Atlanta, Georgia, United States Health eCareers Full time
Job Summary

We are seeking a highly skilled and experienced professional to lead our Quality Risk Management (QRM) team. As a Regional Care Coordination Leader, you will be responsible for developing and implementing effective regional utilization management programs that support the delivery of high-quality healthcare in the most appropriate and cost-effective manner.

Key Responsibilities
  • Provide leadership in the development, direction, and evaluation of regional utilization management programs that promote high-quality healthcare and cost-effectiveness.
  • Collaborate with regional and service area leadership, as well as healthcare teams, to ensure that required internal systems and processes are in place to manage high-risk, high-cost care needs.
  • Develop and implement systems to ensure effective coordination and integration between Utilization Management functions and Clinical Review, Contracting, and Claims Processes.
  • Represent the region in utilization management in regulatory, licensing, and legislative arenas, such as NCQA, CMS, and State or other employer requirements.
  • Provide leadership and direction for health plan integration with other agencies or 3rd party administrators who participate in utilization management for our members.
  • Accountable for the administrative leadership and budgetary responsibility for the team of staff that support these functions in the department.
Requirements
  • Minimum ten (10) years of multi-faceted healthcare system management experience with at least five (5) years within a health plan setting.

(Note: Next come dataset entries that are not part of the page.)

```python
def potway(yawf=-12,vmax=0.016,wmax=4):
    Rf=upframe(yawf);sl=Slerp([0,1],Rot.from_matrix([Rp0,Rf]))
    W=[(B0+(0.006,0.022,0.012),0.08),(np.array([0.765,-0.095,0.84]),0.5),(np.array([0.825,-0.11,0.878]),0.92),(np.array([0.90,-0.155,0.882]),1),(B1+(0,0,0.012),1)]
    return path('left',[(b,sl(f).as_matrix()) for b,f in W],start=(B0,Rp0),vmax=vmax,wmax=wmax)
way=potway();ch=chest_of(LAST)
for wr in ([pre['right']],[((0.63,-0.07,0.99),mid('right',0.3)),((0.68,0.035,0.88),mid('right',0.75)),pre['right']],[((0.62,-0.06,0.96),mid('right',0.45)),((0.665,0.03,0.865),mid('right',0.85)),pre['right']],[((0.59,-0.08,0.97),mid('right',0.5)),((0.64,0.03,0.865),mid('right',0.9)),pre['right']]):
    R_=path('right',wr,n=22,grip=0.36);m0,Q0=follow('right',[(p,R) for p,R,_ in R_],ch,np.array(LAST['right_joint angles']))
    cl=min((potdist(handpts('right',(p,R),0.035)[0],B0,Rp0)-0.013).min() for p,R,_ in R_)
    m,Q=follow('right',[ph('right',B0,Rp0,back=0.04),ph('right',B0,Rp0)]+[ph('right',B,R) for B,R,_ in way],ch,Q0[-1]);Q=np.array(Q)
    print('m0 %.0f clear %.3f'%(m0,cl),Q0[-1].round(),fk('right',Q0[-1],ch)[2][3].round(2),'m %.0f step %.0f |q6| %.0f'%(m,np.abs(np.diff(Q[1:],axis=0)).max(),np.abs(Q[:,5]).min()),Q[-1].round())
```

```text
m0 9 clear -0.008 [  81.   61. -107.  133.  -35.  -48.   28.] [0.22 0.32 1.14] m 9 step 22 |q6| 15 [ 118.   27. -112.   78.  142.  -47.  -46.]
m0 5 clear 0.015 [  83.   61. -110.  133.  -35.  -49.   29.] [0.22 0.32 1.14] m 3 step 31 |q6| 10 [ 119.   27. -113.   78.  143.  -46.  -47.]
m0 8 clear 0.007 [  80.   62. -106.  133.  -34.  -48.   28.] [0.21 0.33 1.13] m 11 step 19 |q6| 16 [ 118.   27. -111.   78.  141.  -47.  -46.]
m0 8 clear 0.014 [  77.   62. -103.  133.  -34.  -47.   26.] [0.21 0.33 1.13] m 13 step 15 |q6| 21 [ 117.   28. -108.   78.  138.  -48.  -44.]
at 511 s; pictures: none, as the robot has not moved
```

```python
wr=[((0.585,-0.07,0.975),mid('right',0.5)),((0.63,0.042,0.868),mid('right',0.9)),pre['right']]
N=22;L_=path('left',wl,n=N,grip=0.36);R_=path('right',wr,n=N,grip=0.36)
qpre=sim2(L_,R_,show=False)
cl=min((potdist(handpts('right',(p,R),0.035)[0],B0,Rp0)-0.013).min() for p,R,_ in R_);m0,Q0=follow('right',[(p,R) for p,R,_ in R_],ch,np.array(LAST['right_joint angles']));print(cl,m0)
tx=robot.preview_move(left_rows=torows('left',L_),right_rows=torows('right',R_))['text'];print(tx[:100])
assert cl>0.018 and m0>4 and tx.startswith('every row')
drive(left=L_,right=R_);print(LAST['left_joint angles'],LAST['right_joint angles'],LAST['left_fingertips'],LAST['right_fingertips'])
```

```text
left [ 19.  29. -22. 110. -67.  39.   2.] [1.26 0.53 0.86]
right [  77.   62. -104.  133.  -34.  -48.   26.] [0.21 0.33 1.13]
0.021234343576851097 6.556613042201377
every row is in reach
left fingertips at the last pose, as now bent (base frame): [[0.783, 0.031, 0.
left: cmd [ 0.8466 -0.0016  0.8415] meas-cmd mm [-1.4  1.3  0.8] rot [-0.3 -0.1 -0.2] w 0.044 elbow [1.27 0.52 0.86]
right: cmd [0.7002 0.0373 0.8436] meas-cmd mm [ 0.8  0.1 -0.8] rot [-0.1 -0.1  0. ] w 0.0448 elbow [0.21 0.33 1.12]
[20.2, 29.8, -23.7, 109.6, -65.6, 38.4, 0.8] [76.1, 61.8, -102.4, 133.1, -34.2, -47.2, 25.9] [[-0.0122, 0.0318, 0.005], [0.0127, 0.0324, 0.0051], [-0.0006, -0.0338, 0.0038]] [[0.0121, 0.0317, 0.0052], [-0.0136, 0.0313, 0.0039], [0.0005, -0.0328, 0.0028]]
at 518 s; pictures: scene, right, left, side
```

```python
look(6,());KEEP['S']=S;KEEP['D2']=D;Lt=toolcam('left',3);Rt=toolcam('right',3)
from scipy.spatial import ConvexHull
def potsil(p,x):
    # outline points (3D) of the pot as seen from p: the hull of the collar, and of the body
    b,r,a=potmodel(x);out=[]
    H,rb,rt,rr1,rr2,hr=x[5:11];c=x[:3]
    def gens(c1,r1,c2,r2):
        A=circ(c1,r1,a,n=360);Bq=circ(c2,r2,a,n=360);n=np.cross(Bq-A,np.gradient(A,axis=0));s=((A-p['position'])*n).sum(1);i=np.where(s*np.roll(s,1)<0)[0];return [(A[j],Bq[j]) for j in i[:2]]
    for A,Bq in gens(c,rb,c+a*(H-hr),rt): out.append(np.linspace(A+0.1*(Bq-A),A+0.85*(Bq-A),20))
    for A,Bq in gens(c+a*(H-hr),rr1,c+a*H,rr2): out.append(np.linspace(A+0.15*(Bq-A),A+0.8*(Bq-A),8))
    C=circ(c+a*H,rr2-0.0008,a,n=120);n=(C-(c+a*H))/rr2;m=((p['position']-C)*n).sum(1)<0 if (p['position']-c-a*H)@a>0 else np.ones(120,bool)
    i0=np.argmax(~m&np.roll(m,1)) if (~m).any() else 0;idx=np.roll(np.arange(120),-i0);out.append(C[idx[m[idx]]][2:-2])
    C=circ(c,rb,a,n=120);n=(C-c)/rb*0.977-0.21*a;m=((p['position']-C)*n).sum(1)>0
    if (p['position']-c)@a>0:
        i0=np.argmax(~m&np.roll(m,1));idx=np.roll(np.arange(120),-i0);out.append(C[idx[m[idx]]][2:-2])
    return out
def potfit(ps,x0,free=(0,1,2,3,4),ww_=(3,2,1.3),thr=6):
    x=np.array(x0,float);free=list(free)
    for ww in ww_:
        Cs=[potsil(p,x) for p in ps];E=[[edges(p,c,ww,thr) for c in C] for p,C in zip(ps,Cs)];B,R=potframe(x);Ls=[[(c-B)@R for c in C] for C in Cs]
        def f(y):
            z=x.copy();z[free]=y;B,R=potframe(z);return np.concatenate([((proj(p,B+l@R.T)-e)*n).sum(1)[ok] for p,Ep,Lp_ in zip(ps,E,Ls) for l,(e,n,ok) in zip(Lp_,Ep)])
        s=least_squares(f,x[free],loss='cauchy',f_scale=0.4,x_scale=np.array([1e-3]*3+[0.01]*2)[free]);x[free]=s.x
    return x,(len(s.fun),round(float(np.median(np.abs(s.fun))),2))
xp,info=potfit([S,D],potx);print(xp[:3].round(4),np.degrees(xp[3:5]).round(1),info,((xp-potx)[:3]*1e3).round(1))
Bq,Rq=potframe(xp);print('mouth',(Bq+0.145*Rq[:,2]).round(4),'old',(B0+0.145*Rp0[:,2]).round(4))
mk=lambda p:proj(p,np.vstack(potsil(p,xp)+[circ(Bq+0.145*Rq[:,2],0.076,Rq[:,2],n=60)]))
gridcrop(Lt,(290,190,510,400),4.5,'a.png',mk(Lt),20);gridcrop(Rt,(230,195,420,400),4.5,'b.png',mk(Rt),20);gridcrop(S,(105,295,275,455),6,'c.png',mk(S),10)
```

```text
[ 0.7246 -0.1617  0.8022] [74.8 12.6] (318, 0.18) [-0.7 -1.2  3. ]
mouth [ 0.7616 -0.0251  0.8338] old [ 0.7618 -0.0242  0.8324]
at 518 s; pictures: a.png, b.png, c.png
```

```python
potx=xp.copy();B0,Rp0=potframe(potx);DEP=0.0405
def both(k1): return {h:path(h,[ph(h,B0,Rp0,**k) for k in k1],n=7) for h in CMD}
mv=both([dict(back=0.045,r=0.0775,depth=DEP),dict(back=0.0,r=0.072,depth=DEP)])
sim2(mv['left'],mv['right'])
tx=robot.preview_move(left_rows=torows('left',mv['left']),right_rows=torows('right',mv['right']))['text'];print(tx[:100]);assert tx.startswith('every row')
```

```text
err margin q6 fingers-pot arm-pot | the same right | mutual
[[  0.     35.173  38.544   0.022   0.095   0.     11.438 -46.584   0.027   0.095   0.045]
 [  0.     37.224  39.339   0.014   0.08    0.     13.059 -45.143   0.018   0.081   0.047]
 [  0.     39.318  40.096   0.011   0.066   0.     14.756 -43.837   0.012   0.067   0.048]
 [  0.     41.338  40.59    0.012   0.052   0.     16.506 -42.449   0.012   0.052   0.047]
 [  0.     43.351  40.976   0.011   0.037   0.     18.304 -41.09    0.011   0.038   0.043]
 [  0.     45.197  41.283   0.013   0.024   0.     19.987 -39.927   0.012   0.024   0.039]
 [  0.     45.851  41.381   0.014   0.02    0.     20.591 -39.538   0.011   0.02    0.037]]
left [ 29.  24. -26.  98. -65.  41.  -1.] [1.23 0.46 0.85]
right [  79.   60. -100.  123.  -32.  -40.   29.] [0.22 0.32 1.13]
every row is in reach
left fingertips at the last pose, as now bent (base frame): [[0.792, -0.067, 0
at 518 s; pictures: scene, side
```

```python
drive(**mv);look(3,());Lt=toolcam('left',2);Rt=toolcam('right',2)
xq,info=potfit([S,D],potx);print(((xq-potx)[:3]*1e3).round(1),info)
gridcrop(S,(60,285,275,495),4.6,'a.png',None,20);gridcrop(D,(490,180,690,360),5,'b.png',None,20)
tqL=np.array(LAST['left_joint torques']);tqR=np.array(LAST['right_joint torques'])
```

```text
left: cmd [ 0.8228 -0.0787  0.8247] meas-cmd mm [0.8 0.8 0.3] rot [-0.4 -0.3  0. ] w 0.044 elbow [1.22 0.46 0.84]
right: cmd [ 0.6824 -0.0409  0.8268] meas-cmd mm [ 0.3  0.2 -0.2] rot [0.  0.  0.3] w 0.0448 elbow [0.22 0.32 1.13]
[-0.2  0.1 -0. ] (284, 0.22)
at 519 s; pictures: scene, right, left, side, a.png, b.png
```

  • Masters Degree required in Healthcare Administration, Nursing, Business, or related field OR Bachelors degree in Healthcare Administration, Nursing, Business, or related field.
  • Thorough knowledge of quality assurance, quality improvement, utilization review, risk management, and accreditation and licensing requirements including NCQA, Knox-Keene Act, Federal HMO Act, CMS, HIPAA, and related regulatory bodies.
  • Track record achieving superior results that demonstrate performance improvement and quality and service outcomes.